В конечном счете данная логика рассуждений вместе с логикой эволюционного развития приводит к идее о создании виртуального мира, в котором начинает жить человек (мира, созданного языковыми или, обобщая, семиотическими средствами). И здесь идеи Дикона и Данбара пересекаются и совпадают. Данбар даже использует выражение «имажинация» и под ним подразумевает религию, рассказывание историй и т.д. Это означает, что средства, созданные для коммуникации в социальной группе, преображаются в средства для создания внутреннего и внешнего виртуального мира (культуры), которая становится новой формой реальности, в которой живет человек определенного уровня эволюционного развития.
Сопоставительные исследования Данбара свидетельствует о том, что и в эволюции, и при сравнении современных антропоидов с человеком основные отличия заключаются в развитии социальных способностей — таких как способность, получившая название «теории разума», и социальная способность, возникшая на основании системы зеркальных нейронов. В реальных повседневных общих видах деятельности, т.е. в реальном сотрудничестве (кооперации), жизненно важна способность интерпретации ментальных состояний (намерений, позиций, интересов) других членов социальной группы, особенно способность учитывать ментальные состояния большинства членов группы. Данная способность относится к так называемым исполнительным когнитивным функциям и имеет локализацию в префронтальном кортексе. А префронтальный кортекс, как мы убедились, пережил развитие в ходе эволюции именно благодаря приспособляемости к усложняющимся требованиям в увеличивающихся социальных группах. Говоря о социально-когнитивных способностях, Данбар высказывает предположение, что языковая способность возникает как эффективное регулятивное средство для упорядочивания отношений в крупных социальных группах, которые формируются в антропогенезе.

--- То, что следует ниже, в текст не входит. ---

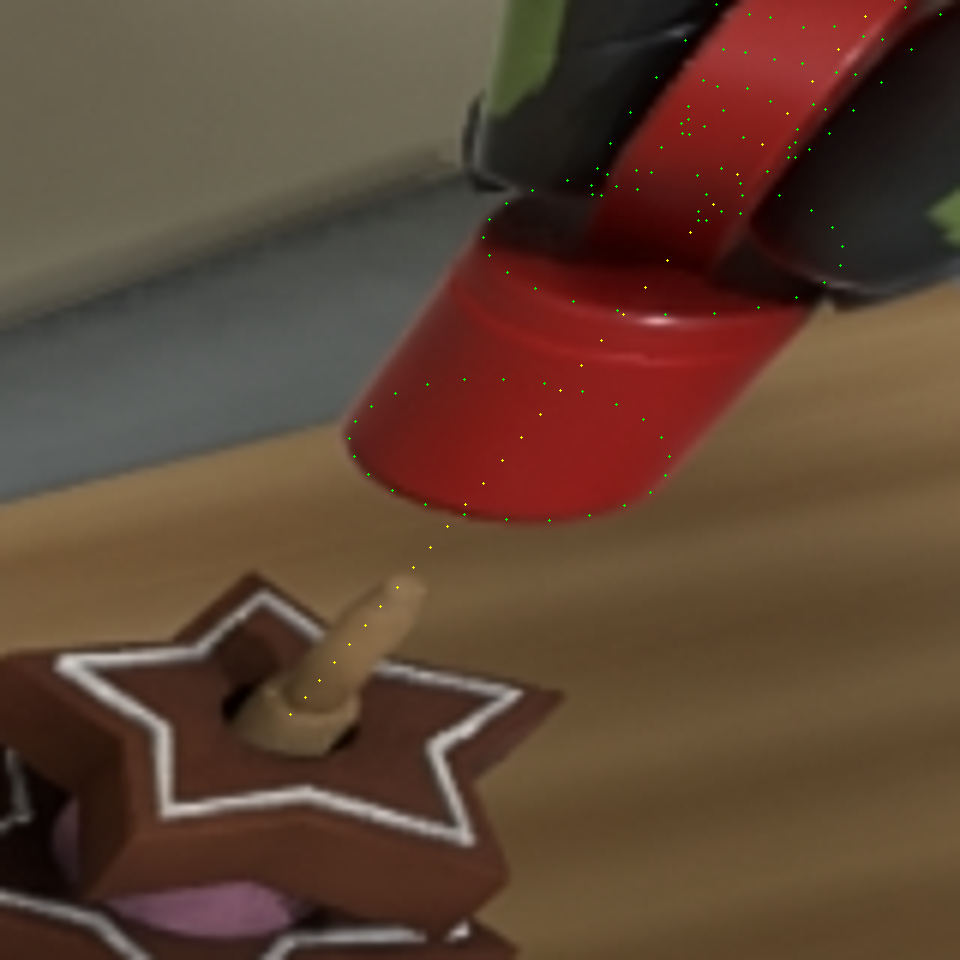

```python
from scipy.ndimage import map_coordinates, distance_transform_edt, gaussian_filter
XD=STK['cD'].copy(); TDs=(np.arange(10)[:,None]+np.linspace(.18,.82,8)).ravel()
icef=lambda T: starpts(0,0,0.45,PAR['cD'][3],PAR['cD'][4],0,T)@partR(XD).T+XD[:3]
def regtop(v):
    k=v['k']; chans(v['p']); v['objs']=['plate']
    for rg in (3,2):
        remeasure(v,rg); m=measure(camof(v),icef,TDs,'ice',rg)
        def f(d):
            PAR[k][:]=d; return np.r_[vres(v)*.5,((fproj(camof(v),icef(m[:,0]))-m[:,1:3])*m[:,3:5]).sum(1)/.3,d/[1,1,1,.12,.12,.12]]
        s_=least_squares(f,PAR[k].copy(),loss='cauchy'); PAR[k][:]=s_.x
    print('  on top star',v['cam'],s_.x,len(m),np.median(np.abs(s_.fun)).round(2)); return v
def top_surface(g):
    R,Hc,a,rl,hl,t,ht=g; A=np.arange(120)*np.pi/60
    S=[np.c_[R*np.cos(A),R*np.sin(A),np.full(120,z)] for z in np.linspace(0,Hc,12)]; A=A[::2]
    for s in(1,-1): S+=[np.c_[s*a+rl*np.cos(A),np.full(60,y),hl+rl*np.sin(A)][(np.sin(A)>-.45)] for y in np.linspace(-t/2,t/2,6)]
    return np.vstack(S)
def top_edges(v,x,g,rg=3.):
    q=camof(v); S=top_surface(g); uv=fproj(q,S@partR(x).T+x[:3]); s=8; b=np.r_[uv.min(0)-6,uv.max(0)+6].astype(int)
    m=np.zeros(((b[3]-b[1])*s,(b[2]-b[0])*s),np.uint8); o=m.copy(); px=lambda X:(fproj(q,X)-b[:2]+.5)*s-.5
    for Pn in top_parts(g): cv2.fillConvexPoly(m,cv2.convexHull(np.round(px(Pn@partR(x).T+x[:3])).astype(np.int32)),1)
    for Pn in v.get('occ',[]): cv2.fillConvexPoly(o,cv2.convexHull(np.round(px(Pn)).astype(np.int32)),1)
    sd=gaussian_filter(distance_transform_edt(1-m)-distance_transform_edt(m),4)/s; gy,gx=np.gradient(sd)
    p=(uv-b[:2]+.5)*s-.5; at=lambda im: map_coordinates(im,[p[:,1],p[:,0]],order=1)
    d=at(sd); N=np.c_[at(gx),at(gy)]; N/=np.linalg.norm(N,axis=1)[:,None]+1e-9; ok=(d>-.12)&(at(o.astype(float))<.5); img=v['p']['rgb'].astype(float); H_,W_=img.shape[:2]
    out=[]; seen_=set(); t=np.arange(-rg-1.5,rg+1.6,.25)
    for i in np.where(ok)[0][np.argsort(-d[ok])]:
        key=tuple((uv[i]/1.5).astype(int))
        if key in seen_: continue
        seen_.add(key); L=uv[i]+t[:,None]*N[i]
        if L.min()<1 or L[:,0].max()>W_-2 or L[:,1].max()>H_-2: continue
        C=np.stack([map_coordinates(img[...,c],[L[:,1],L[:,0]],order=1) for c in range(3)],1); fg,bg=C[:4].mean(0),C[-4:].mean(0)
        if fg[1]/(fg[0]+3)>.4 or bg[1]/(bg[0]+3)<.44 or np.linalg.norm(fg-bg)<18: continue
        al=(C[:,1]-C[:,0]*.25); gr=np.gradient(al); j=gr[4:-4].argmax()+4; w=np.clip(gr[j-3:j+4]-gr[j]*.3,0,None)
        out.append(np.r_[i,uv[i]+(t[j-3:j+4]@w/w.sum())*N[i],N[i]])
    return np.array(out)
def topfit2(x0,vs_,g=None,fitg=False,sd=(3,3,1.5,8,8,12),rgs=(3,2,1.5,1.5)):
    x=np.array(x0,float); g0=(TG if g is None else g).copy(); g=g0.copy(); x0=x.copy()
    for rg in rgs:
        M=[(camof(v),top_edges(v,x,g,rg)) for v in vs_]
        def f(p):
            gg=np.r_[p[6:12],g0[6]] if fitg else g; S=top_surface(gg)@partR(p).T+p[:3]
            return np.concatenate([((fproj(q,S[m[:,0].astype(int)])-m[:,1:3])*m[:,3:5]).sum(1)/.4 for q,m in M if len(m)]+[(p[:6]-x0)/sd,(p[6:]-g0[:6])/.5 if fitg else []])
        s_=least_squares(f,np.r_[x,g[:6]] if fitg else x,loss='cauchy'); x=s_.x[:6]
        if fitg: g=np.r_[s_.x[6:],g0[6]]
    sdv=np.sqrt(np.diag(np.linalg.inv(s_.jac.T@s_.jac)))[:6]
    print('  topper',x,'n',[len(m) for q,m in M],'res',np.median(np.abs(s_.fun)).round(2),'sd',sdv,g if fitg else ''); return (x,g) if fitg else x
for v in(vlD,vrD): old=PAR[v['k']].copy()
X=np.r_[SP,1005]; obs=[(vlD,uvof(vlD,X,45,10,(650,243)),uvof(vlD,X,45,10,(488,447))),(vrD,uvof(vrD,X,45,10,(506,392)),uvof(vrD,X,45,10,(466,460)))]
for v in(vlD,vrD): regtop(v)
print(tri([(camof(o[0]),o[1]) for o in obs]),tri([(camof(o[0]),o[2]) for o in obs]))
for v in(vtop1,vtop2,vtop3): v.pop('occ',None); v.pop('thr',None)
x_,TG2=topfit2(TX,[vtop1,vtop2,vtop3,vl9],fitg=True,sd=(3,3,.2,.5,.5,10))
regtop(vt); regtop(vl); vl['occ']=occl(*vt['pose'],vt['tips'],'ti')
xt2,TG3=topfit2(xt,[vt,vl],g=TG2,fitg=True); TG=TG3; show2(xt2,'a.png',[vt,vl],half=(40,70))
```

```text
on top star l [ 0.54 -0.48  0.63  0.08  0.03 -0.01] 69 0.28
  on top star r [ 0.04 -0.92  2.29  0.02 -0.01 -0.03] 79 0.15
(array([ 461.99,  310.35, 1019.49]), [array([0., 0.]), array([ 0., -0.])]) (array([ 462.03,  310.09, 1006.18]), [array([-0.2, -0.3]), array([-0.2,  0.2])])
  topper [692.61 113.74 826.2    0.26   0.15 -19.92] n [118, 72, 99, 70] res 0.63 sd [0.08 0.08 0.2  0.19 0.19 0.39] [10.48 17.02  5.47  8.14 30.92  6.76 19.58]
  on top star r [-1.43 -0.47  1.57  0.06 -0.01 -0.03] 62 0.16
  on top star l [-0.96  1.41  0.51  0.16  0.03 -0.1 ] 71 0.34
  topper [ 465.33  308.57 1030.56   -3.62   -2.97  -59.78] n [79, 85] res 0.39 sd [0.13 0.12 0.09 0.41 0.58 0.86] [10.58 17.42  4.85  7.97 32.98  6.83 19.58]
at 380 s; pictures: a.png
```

Такие данные привели к совершенно новому взгляду на природу человеческого мозга, и этот взгляд был назван некоторыми авторами [Baron-Cohen et al. 2013] теорией «социального разума» (англ.: «deep social mind»), который не существует в изолированном виде, но действует через различные социальные способности («теорию разума», способность понимания ментальных состояний других в целом, а также на основании системы зеркальных нейронов) и таким образом становится системой взаимосвязанных умов (коллективным мозгом).
Итак, языковые способности возникают на основании общей социальности человеческого вида [Dunbar 2008], являясь мощным средством регуляции отношений в крупных социальных группах, в которых возможности прямых отношений в диадах «лицом к лицу» ограничены. Такое эволюционное решение далось высокой ценой, но зато дало серьезные преимущества в борьбе за выживание. (Данную теоретическую позицию стоит сравнить с теорией Хомского (Chomsky), о которой речь пойдет ниже.)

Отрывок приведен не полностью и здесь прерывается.